Like most things known in modern times, the establishment of posts claims a very ancient origin; but, as it is nearly impossible to know what the word meant formerly, all dates and facts respecting those old posts must be doubtful. They are ascribed variously to Cyrus, to Xerxes, to Charlemagne; but there can be no question as to their establishment, in France, under Lewis XI. in 1464. It was not, however, for any enlightened purpose, that so suspicious a prince desired to facilitate communication between the various parts of his kingdom; but in order to be himself the more speedily informed of all that was passing there.
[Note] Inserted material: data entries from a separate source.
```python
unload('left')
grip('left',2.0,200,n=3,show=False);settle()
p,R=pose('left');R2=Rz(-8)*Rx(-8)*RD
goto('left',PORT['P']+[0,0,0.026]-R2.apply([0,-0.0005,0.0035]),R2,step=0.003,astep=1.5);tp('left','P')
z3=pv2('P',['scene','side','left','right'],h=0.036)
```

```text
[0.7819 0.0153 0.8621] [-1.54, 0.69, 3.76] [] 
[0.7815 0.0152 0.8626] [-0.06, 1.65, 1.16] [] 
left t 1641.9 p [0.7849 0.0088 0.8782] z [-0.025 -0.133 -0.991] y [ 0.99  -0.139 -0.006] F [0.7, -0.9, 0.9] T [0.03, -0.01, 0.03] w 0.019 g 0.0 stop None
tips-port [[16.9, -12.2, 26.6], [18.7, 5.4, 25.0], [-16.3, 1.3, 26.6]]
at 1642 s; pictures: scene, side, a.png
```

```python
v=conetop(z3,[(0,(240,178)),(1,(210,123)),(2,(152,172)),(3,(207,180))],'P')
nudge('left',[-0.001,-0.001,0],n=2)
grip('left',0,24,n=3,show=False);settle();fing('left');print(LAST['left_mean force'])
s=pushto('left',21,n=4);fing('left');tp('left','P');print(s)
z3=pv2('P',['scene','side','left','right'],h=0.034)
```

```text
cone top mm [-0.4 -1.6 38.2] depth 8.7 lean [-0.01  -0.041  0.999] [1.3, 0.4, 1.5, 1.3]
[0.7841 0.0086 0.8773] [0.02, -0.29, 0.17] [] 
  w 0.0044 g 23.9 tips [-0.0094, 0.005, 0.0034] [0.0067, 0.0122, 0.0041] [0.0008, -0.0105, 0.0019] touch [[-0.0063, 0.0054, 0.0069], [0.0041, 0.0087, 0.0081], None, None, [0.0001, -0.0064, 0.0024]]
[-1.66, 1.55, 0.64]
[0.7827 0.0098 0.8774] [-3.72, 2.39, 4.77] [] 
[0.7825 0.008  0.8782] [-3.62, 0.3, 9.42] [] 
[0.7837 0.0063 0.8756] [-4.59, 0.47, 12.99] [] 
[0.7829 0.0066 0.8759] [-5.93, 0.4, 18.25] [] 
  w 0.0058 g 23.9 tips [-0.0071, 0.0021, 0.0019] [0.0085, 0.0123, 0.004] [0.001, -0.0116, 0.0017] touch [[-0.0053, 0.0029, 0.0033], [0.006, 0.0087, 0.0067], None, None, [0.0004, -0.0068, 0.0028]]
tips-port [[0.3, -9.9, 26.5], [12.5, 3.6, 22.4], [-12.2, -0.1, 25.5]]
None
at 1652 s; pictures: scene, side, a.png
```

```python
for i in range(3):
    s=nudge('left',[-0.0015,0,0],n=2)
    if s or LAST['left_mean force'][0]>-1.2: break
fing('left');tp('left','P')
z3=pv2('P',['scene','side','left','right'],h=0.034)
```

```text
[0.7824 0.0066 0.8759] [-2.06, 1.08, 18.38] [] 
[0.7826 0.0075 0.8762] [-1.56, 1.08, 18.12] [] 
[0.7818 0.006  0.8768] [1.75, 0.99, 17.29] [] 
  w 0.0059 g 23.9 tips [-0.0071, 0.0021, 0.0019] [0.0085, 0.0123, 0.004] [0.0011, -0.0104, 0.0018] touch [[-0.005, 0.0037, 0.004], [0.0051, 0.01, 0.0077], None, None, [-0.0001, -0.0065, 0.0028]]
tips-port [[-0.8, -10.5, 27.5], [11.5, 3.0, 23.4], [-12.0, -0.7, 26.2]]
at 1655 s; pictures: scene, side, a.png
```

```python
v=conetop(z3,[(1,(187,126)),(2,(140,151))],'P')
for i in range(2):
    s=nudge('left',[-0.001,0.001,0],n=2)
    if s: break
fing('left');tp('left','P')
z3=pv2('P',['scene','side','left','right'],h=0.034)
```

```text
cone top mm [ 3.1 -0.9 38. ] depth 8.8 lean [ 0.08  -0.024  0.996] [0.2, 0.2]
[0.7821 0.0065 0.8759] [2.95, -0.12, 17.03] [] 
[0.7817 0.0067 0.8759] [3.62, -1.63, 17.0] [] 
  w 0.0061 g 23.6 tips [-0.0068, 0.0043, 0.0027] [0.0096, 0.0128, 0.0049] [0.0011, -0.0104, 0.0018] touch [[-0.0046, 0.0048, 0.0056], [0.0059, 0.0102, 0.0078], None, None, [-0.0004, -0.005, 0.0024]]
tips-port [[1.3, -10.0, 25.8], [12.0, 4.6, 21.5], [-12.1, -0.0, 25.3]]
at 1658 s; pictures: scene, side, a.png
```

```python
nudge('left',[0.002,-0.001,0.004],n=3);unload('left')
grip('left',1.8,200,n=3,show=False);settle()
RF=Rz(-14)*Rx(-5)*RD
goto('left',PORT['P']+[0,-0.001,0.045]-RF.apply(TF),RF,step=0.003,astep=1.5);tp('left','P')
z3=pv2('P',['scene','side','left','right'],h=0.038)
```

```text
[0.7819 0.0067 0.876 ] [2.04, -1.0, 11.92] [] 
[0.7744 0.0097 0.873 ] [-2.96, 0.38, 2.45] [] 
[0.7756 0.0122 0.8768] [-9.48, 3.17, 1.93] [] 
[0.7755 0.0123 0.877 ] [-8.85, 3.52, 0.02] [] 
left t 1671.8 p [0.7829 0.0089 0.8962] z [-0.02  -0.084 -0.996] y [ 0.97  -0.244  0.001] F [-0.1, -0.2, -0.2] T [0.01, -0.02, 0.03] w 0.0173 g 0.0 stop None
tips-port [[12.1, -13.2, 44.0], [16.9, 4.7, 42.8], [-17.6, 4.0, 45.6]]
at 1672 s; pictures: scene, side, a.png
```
His posts too were of a very limited nature, and merely for the use of the court; for it appears that a general letter-office was not founded till the year 1619. Germany, it seems, had the priority in this matter by a few years; for the Emperor Mathias, in acknowledgment of the service which the Count de Taxis had rendered to his country by forming such an establishment there at his own expense, erected the office of post-master into an hereditary feof for his family in 1616. Charles I. of England established posts in 1635; and it is remarkable that, so far back as then, the regulated speed between London and Edinburgh was six days to go and to return. In 1660 parliament authorized the same monarch to appoint a governor to this establishment. But posts were, in fact, a much earlier institution here; for, in 1548, under Edward VI. the price of post-horses was fixed at one penny per mile. Under Queen Elizabeth, in 1581, the office of chief post-master of England is mentioned; and it would be extraordinary if, so near to the epocha when the first English gazette was printed, rapid communication had not been facilitated. In 1631 also, a post-master for foreign countries is mentioned, and the office seems not then to have been quite new. The Fædera attribute it to James I. who died 1625. From all these documents it appears that an establishment for the conveyance of letters for public use was earlier in England than in France.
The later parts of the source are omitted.